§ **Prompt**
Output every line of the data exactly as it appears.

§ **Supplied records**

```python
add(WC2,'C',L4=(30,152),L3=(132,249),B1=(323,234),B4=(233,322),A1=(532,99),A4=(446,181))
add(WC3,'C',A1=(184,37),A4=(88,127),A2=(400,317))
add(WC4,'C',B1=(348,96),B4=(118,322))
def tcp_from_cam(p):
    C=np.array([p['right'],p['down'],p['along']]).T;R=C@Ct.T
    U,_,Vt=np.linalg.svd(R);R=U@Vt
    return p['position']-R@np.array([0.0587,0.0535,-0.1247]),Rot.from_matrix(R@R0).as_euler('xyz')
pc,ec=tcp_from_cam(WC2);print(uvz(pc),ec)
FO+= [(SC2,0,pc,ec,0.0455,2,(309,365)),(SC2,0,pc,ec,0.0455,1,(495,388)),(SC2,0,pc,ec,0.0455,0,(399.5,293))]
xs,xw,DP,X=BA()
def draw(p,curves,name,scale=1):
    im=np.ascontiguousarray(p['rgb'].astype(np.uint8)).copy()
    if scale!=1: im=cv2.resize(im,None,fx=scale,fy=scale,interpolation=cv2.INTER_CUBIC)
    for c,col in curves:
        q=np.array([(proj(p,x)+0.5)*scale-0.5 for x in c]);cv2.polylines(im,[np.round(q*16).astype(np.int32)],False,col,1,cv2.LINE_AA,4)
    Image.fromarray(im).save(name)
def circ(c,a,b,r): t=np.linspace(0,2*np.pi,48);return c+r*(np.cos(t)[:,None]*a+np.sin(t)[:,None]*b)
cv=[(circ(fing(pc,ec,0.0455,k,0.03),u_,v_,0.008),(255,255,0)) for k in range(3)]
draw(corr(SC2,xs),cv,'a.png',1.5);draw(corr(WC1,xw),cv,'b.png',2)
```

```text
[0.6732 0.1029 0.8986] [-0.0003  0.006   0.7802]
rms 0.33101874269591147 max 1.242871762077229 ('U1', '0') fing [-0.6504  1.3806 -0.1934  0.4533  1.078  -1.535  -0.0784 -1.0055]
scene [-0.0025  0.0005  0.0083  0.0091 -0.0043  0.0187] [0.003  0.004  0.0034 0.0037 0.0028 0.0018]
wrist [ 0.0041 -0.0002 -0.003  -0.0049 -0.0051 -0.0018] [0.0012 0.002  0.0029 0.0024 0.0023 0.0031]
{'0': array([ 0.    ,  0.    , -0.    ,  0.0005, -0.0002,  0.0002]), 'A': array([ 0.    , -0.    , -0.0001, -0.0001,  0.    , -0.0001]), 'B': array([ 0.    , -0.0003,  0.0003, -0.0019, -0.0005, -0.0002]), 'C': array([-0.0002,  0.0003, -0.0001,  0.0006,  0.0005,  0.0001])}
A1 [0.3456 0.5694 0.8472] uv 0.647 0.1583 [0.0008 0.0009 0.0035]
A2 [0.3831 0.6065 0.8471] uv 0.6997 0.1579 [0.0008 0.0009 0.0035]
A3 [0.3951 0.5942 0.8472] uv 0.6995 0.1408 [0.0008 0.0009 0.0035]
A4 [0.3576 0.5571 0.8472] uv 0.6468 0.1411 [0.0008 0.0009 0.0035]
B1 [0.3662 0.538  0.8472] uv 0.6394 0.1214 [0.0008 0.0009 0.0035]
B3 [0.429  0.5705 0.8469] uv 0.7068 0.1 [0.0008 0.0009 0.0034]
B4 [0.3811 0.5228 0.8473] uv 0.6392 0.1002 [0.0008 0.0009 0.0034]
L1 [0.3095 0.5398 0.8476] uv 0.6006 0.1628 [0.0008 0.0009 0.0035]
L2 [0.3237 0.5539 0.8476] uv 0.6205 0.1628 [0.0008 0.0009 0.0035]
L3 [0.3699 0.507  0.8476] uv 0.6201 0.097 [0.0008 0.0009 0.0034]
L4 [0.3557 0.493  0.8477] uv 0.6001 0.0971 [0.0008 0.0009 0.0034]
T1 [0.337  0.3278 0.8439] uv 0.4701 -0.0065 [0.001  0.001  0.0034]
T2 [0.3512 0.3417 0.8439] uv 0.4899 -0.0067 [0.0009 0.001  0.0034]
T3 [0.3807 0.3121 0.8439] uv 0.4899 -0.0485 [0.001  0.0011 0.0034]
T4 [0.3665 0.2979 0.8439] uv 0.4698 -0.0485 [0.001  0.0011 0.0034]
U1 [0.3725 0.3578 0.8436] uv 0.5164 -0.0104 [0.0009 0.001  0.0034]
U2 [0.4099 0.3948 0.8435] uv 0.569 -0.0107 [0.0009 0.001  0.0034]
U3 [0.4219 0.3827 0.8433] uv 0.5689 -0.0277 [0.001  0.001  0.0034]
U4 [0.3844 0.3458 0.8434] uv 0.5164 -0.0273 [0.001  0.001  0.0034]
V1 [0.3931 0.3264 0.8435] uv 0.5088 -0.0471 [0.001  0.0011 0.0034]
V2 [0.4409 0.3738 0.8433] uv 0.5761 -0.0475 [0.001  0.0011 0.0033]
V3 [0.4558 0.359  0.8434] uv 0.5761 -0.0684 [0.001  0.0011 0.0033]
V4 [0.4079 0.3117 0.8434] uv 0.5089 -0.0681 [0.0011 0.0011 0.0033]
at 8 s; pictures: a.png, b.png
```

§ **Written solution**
```python
add(WC2,'C',L4=(30,152),L3=(132,249),B1=(323,234),B4=(233,322),A1=(532,99),A4=(446,181))
add(WC3,'C',A1=(184,37),A4=(88,127),A2=(400,317))
add(WC4,'C',B1=(348,96),B4=(118,322))
def tcp_from_cam(p):
    C=np.array([p['right'],p['down'],p['along']]).T;R=C@Ct.T
    U,_,Vt=np.linalg.svd(R);R=U@Vt
    return p['position']-R@np.array([0.0587,0.0535,-0.1247]),Rot.from_matrix(R@R0).as_euler('xyz')
pc,ec=tcp_from_cam(WC2);print(uvz(pc),ec)
FO+= [(SC2,0,pc,ec,0.0455,2,(309,365)),(SC2,0,pc,ec,0.0455,1,(495,388)),(SC2,0,pc,ec,0.0455,0,(399.5,293))]
xs,xw,DP,X=BA()
def draw(p,curves,name,scale=1):
    im=np.ascontiguousarray(p['rgb'].astype(np.uint8)).copy()
    if scale!=1: im=cv2.resize(im,None,fx=scale,fy=scale,interpolation=cv2.INTER_CUBIC)
    for c,col in curves:
        q=np.array([(proj(p,x)+0.5)*scale-0.5 for x in c]);cv2.polylines(im,[np.round(q*16).astype(np.int32)],False,col,1,cv2.LINE_AA,4)
    Image.fromarray(im).save(name)
def circ(c,a,b,r): t=np.linspace(0,2*np.pi,48);return c+r*(np.cos(t)[:,None]*a+np.sin(t)[:,None]*b)
cv=[(circ(fing(pc,ec,0.0455,k,0.03),u_,v_,0.008),(255,255,0)) for k in range(3)]
draw(corr(SC2,xs),cv,'a.png',1.5);draw(corr(WC1,xw),cv,'b.png',2)
```

```text
[0.6732 0.1029 0.8986] [-0.0003  0.006   0.7802]
rms 0.33101874269591147 max 1.242871762077229 ('U1', '0') fing [-0.6504  1.3806 -0.1934  0.4533  1.078  -1.535  -0.0784 -1.0055]
scene [-0.0025  0.0005  0.0083  0.0091 -0.0043  0.0187] [0.003  0.004  0.0034 0.0037 0.0028 0.0018]
wrist [ 0.0041 -0.0002 -0.003  -0.0049 -0.0051 -0.0018] [0.0012 0.002  0.0029 0.0024 0.0023 0.0031]
{'0': array([ 0.    ,  0.    , -0.    ,  0.0005, -0.0002,  0.0002]), 'A': array([ 0.    , -0.    , -0.0001, -0.0001,  0.    , -0.0001]), 'B': array([ 0.    , -0.0003,  0.0003, -0.0019, -0.0005, -0.0002]), 'C': array([-0.0002,  0.0003, -0.0001,  0.0006,  0.0005,  0.0001])}
A1 [0.3456 0.5694 0.8472] uv 0.647 0.1583 [0.0008 0.0009 0.0035]
A2 [0.3831 0.6065 0.8471] uv 0.6997 0.1579 [0.0008 0.0009 0.0035]
A3 [0.3951 0.5942 0.8472] uv 0.6995 0.1408 [0.0008 0.0009 0.0035]
A4 [0.3576 0.5571 0.8472] uv 0.6468 0.1411 [0.0008 0.0009 0.0035]
B1 [0.3662 0.538  0.8472] uv 0.6394 0.1214 [0.0008 0.0009 0.0035]
B3 [0.429  0.5705 0.8469] uv 0.7068 0.1 [0.0008 0.0009 0.0034]
B4 [0.3811 0.5228 0.8473] uv 0.6392 0.1002 [0.0008 0.0009 0.0034]
L1 [0.3095 0.5398 0.8476] uv 0.6006 0.1628 [0.0008 0.0009 0.0035]
L2 [0.3237 0.5539 0.8476] uv 0.6205 0.1628 [0.0008 0.0009 0.0035]
L3 [0.3699 0.507  0.8476] uv 0.6201 0.097 [0.0008 0.0009 0.0034]
L4 [0.3557 0.493  0.8477] uv 0.6001 0.0971 [0.0008 0.0009 0.0034]
T1 [0.337  0.3278 0.8439] uv 0.4701 -0.0065 [0.001  0.001  0.0034]
T2 [0.3512 0.3417 0.8439] uv 0.4899 -0.0067 [0.0009 0.001  0.0034]
T3 [0.3807 0.3121 0.8439] uv 0.4899 -0.0485 [0.001  0.0011 0.0034]
T4 [0.3665 0.2979 0.8439] uv 0.4698 -0.0485 [0.001  0.0011 0.0034]
U1 [0.3725 0.3578 0.8436] uv 0.5164 -0.0104 [0.0009 0.001  0.0034]
U2 [0.4099 0.3948 0.8435] uv 0.569 -0.0107 [0.0009 0.001  0.0034]
U3 [0.4219 0.3827 0.8433] uv 0.5689 -0.0277 [0.001  0.001  0.0034]
U4 [0.3844 0.3458 0.8434] uv 0.5164 -0.0273 [0.001  0.001  0.0034]
V1 [0.3931 0.3264 0.8435] uv 0.5088 -0.0471 [0.001  0.0011 0.0034]
V2 [0.4409 0.3738 0.8433] uv 0.5761 -0.0475 [0.001  0.0011 0.0033]
V3 [0.4558 0.359  0.8434] uv 0.5761 -0.0684 [0.001  0.0011 0.0033]
V4 [0.4079 0.3117 0.8434] uv 0.5089 -0.0681 [0.0011 0.0011 0.0033]
at 8 s; pictures: a.png, b.png
```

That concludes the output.